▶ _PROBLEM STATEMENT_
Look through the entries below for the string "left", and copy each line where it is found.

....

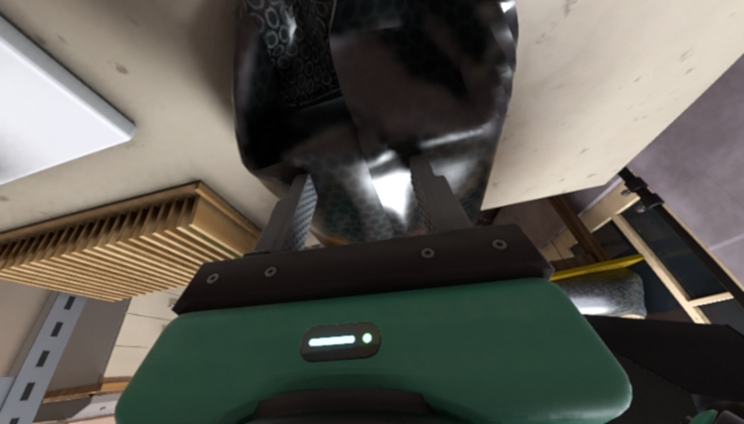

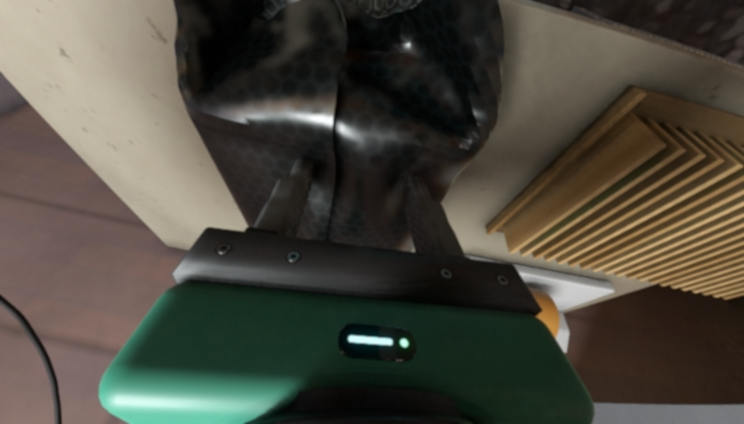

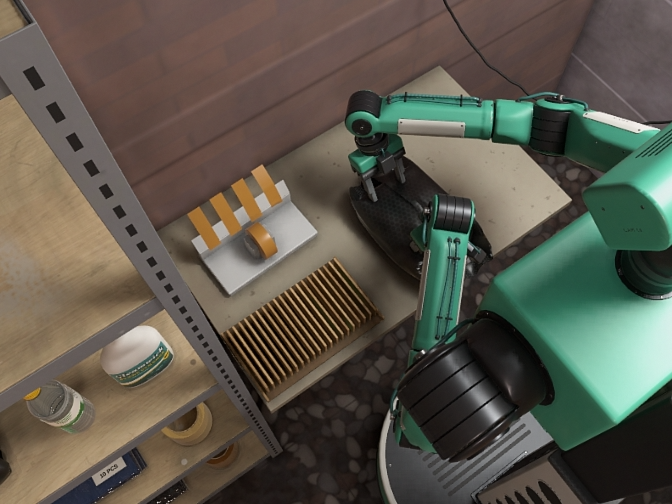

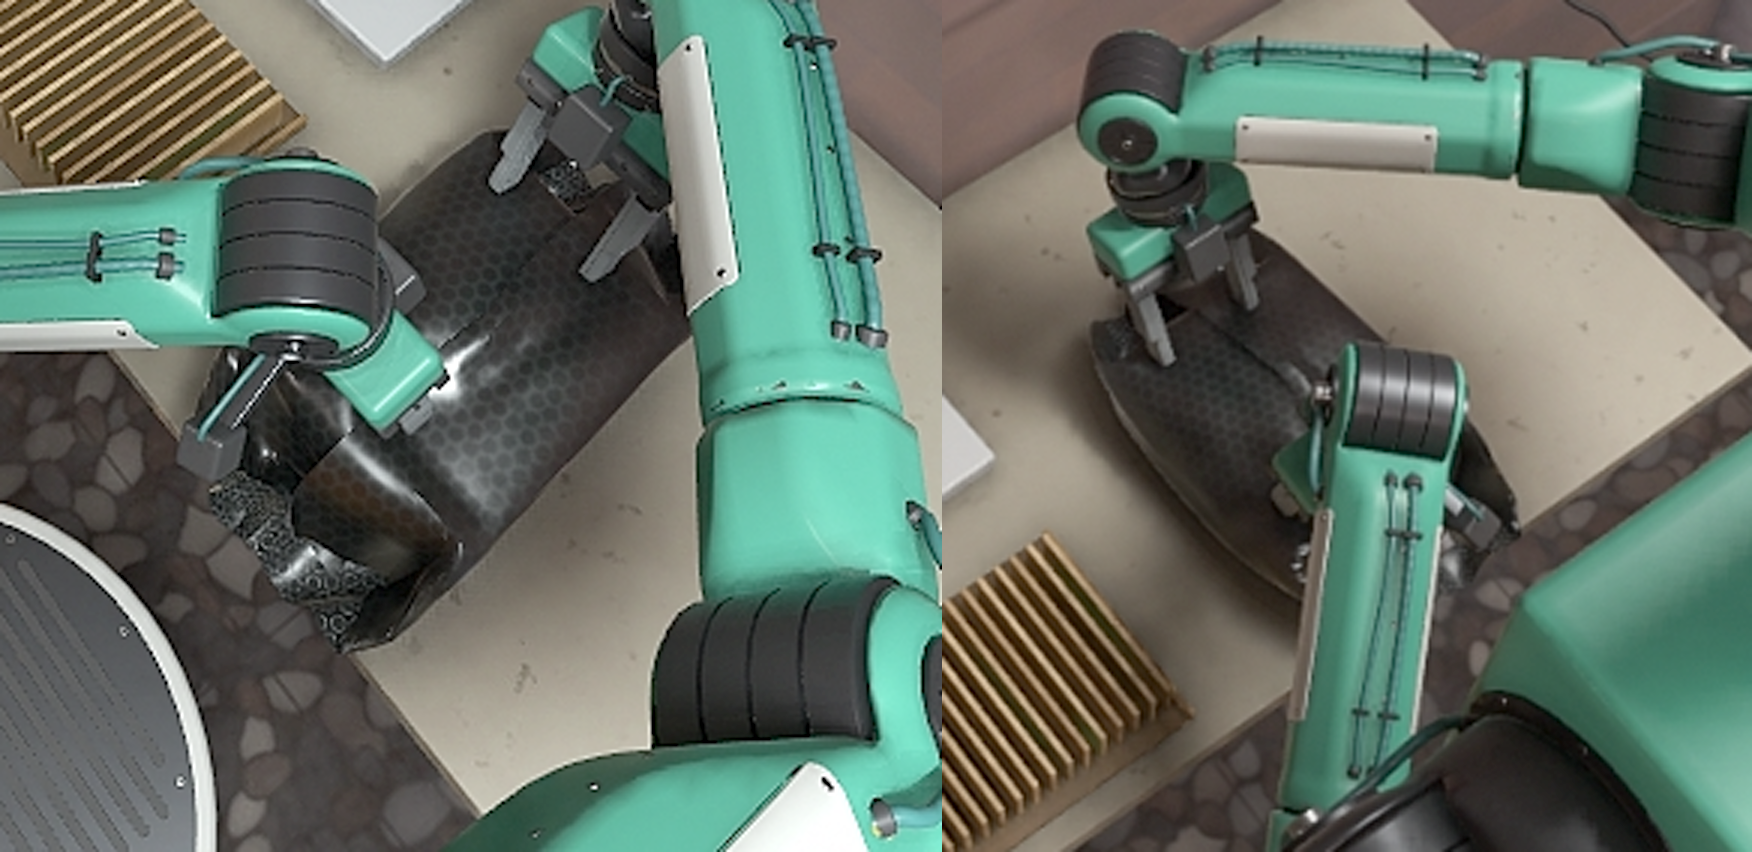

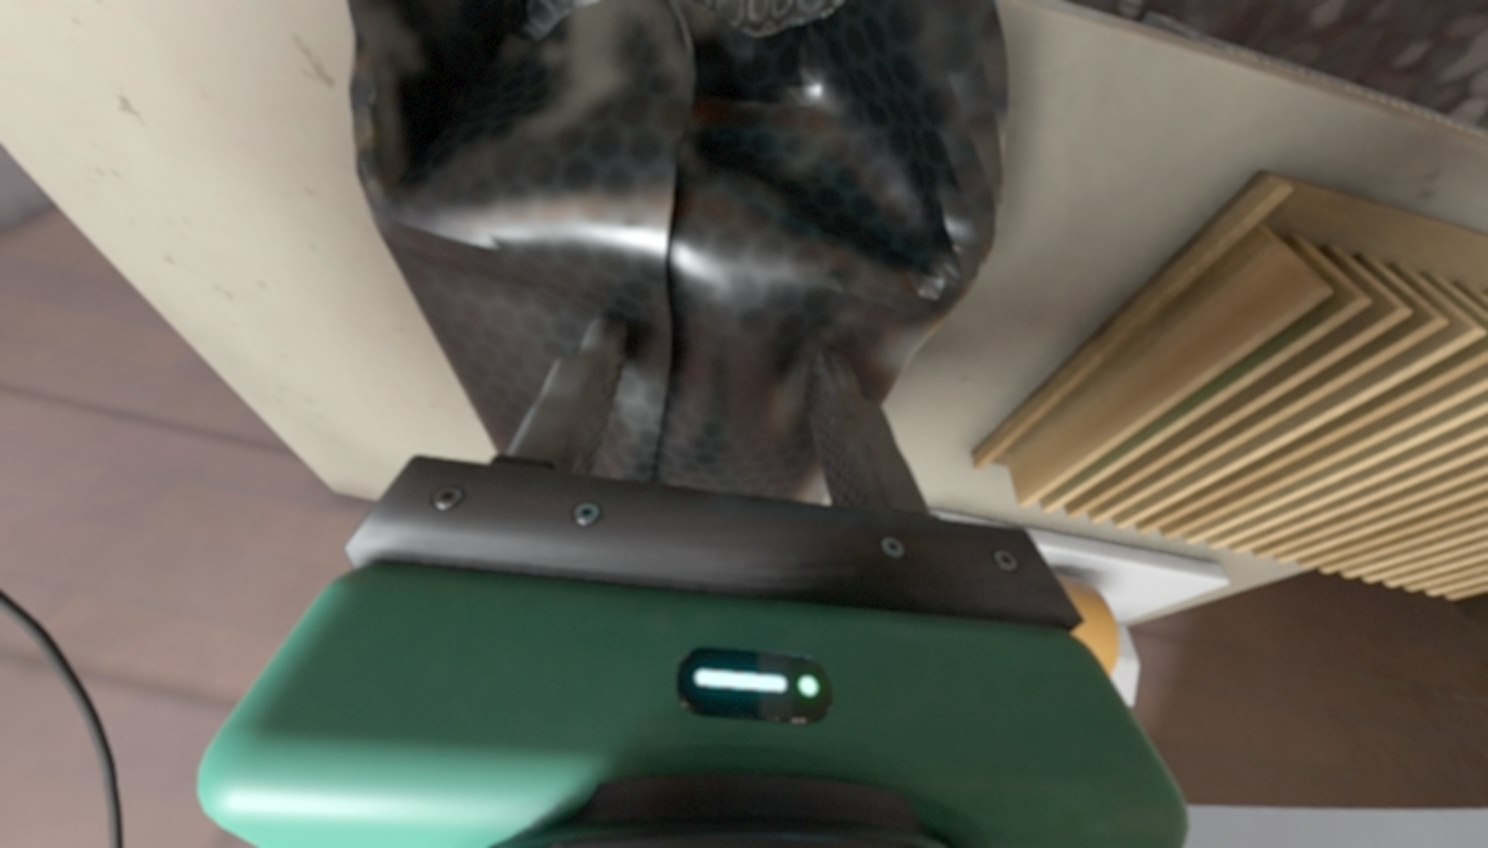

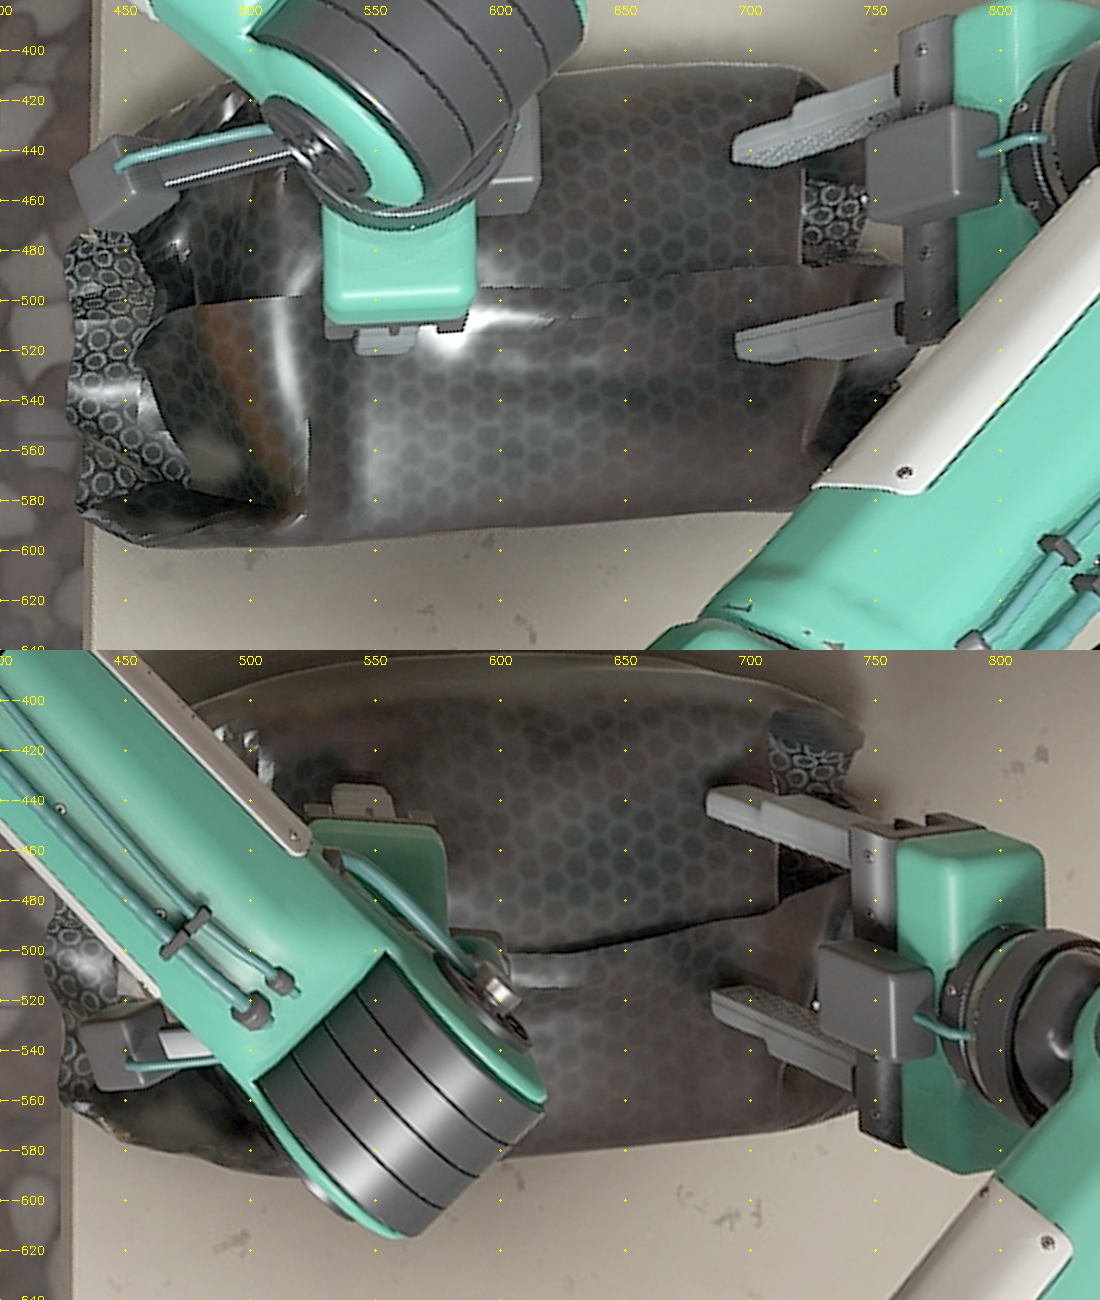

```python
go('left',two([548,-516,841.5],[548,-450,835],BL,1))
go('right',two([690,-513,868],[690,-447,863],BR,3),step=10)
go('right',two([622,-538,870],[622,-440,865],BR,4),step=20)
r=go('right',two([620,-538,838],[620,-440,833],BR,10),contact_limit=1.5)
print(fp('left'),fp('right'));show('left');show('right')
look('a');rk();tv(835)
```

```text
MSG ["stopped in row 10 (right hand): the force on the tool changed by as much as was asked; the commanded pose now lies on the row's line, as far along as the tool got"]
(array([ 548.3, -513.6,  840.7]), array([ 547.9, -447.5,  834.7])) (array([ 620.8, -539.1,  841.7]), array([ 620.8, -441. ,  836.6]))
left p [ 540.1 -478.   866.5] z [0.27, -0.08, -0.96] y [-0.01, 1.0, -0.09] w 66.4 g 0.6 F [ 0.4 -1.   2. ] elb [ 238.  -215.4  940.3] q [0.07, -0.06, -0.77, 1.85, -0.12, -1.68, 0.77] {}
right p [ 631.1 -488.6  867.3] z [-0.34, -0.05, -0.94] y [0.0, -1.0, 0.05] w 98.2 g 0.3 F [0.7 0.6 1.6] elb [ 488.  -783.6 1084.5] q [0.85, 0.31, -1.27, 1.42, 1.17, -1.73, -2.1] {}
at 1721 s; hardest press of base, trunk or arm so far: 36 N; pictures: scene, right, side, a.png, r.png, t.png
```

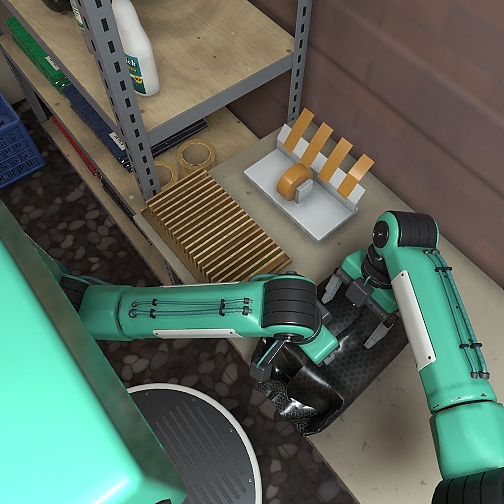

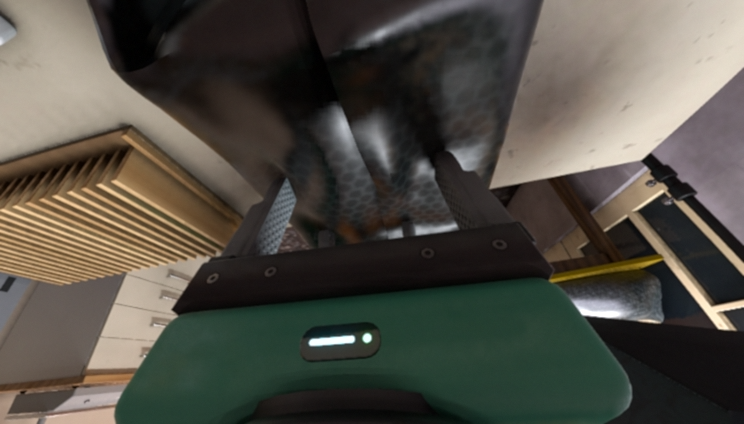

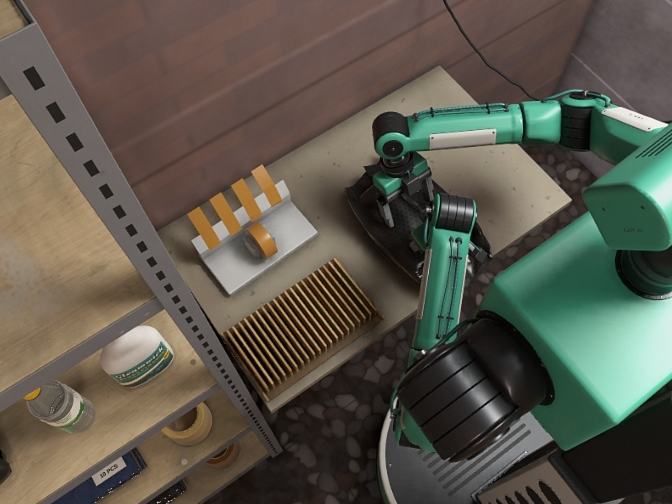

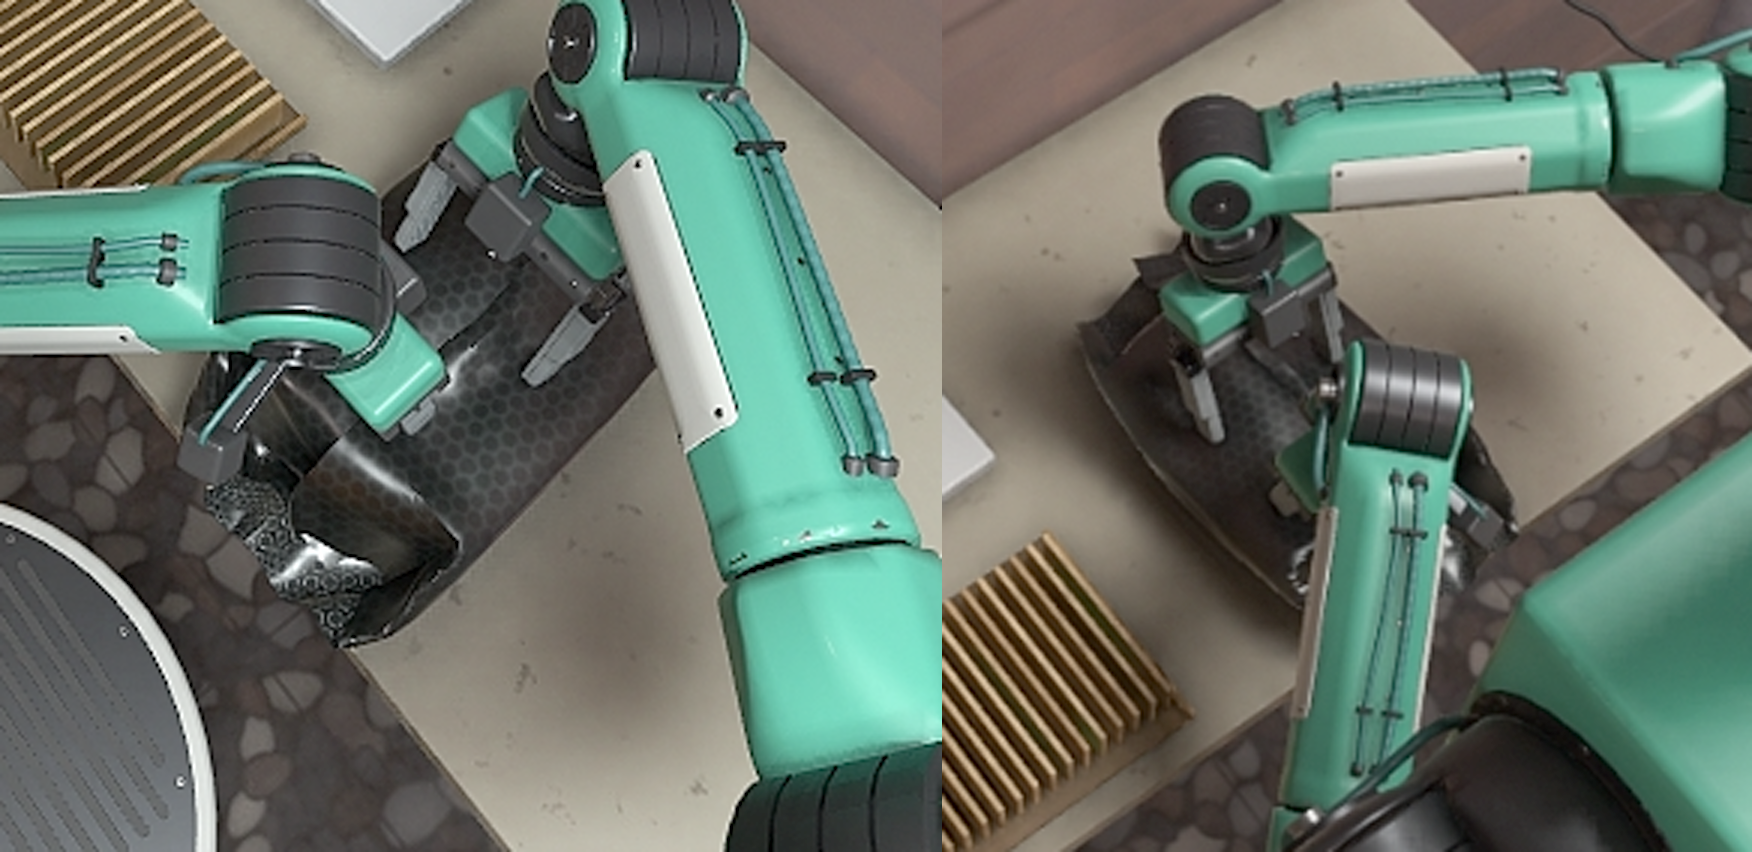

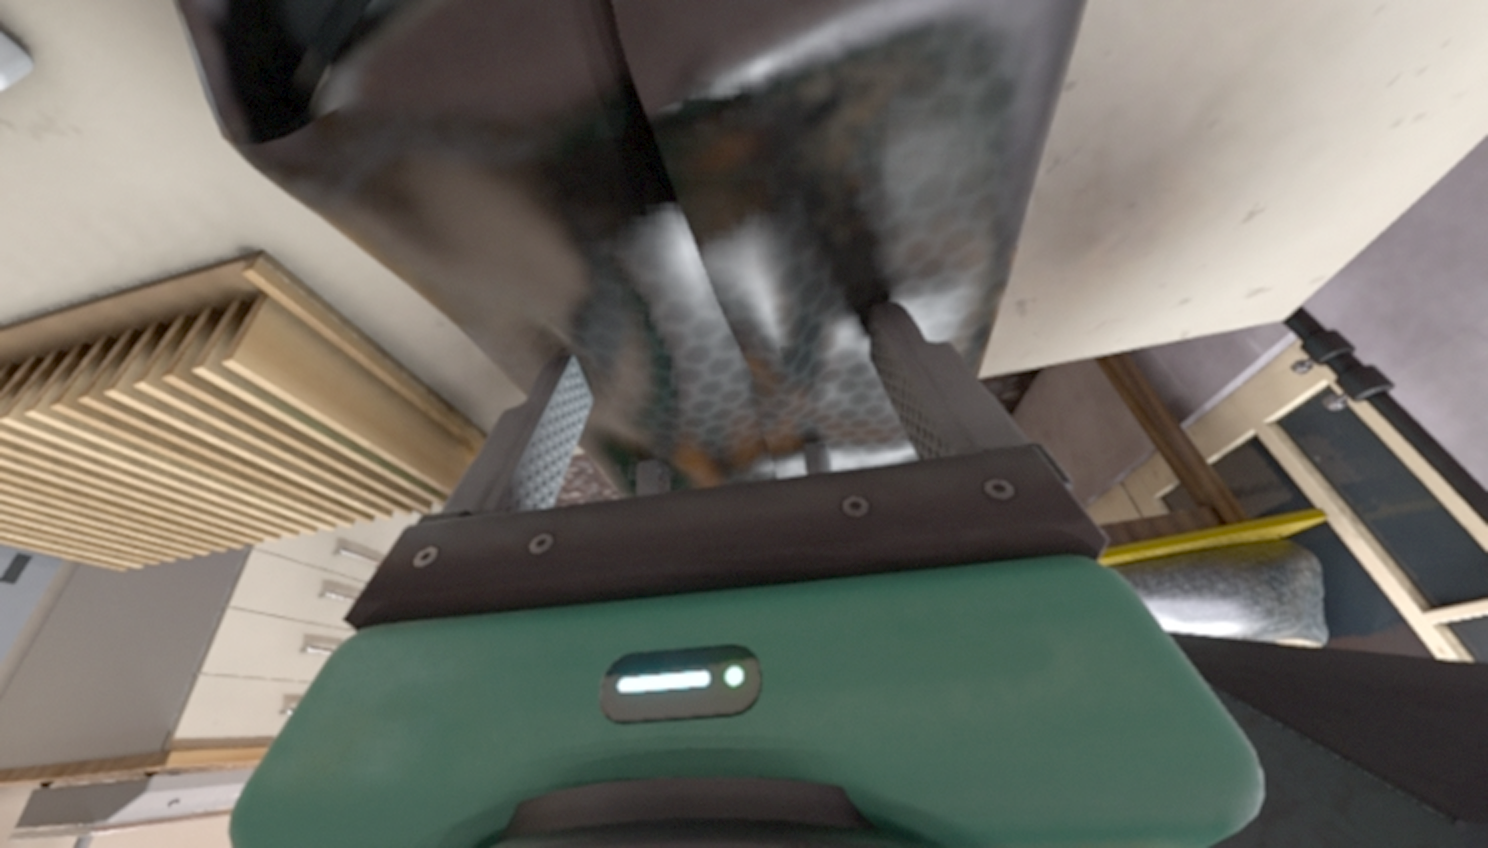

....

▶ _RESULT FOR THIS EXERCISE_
go('left',two([548,-516,841.5],[548,-450,835],BL,1))
print(fp('left'),fp('right'));show('left');show('right')
left p [ 540.1 -478.   866.5] z [0.27, -0.08, -0.96] y [-0.01, 1.0, -0.09] w 66.4 g 0.6 F [ 0.4 -1.   2. ] elb [ 238.  -215.4  940.3] q [0.07, -0.06, -0.77, 1.85, -0.12, -1.68, 0.77] {}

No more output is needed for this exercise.